On this day in 1972 a 6.2-magnitude earthquake in Managua, Nicaragua, killed more than 10,000 people and left 250,000 homeless. With family in Nicaragua now and frequent travels there I am always aware of the potential for earthquakes, volcanic eruptions and tsunamis. If fact just recently the country was hit with a trifecta of an earthquake, tsunami warning and major hurricane all at once. Oddly enough I feel somewhat safer there than I do in the United States should a major earthquake occur.
Nicaragua is a developing nation so they don’t have the resources to respond to the consequences of these events like the United States does. They have a very stream-lined form of government control. On the other hand when a Cascadia event occurs in the Pacific Northwest our resources will do little to impact the casualty numbers. Resources allocation decisions will need to be adjudicated, we just won’t have enough or the logistical capacity to move them where they need to go. Decision makers will be hesitant to make the call without a good common-operating picture. Obtaining a good common operating picture will not occur for a week.
We’ll be lucky if only 10,000 are killed initially. I expect that number will go up significantly within a few days either due to the impact of exposure, untreated injuries and lack of medication for chronic illnesses, subsequent aftershocks, fires and lack of potable water.
Our plans are based on lower levels of government asking for help from higher levels. This may work well in “normal” disasters but it will fail during a catastrophic event like a Cascadia. I’ve posted about innovative solutions that could be expanded on nationally but how likely are we to change the way we do disaster business? A recent article offered fours ways that the United States could improve our preparedness for disasters. They included:
- Revising the Stafford Act to meet the needs of the 21st Century
- Establishing a permanent fund for public health emergency response
- Increasing state and local preparedness resources
- Incentivizing more active private sector participation in disasters
We have an opportunity to be better prepared to manage the consequences of a major earthquake in the United States. But we need action not lip service. Failure to act now means we will fall back on our past behavior of taking action after the event. After the death toll is set and the headlines are history.

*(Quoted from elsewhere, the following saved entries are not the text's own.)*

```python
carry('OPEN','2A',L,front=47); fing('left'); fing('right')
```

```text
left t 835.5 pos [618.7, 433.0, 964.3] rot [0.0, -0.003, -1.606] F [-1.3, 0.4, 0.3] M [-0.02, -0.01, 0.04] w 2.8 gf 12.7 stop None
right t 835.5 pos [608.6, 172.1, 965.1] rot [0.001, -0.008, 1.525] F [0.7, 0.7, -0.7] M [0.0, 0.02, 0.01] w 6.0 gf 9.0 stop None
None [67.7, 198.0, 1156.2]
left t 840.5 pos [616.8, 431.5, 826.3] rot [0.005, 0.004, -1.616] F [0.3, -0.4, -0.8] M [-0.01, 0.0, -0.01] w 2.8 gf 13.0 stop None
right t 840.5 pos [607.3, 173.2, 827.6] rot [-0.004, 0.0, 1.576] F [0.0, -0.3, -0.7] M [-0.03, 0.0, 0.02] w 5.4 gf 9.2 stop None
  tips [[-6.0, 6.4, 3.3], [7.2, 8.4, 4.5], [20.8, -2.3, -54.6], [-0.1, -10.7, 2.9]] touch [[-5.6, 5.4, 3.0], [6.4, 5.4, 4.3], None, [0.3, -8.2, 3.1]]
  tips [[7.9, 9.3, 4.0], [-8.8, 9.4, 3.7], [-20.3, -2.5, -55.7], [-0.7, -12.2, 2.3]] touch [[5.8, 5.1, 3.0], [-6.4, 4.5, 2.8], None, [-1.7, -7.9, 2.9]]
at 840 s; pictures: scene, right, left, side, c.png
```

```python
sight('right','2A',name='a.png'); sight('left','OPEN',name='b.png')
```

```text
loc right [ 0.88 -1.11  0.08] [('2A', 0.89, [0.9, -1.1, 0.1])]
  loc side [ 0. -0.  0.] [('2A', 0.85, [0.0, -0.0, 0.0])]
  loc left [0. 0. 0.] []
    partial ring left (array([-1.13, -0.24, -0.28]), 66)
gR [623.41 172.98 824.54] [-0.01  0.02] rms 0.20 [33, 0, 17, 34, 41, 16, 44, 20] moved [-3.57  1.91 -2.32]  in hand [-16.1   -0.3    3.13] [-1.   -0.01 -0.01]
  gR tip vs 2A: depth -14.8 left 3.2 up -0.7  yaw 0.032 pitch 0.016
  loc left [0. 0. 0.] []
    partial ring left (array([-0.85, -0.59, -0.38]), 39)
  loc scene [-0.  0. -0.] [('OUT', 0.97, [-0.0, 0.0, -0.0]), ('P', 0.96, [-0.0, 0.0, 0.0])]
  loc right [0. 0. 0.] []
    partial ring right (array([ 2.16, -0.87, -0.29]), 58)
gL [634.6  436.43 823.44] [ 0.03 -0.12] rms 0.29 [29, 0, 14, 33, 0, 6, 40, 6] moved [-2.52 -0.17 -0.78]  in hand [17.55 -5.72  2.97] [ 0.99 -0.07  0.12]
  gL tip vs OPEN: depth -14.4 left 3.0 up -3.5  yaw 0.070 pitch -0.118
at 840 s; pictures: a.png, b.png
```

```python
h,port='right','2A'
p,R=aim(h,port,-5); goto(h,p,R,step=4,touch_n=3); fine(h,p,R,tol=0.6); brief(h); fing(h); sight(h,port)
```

People in Nicaragua are generally not very interested in what goes on in the United States. I expect after a Cascadia event devastates the west coast of the United States they will be reading headlines just like we did in 1972. What the follow up stories reveal will be based more on what we did before the earthquake than after. Will we take action in time? I’d like to hear your thoughts?
Maybe it’s because I am cold and cranky, but I would put the odds of our spending the cash and time to do the necessary preparation as extremely poor.
Likewise Barbara I am expending effort to stay warm but Glog is tempering my crankiness. I also agree the odds of us changing the way we do disaster preparedness business are slim to none.
I would most definitely agree, the culture within the current fiefdoms are change resistant to a fault. Therefore, all one can do is to work within the span of your control and press others to do the same, revolution starts at home.
It is my sense that few of us train like we expect something major to happen. Even within the responder community it seems more common for people to want to prepare for an event that they have seen on their watch than to train for something large that happened in a different jurisdiction or a different time.
Once upon a time I was around some National Weather Service types who were enlisting the help of Psychologists to help understand how to get citizens to respond appropriately to weather disasters.
Perhaps we might enlist the help of Psychologists to get a better handle on why the professionals don’t play to the level that you expect….and how to motivate them in the right directions.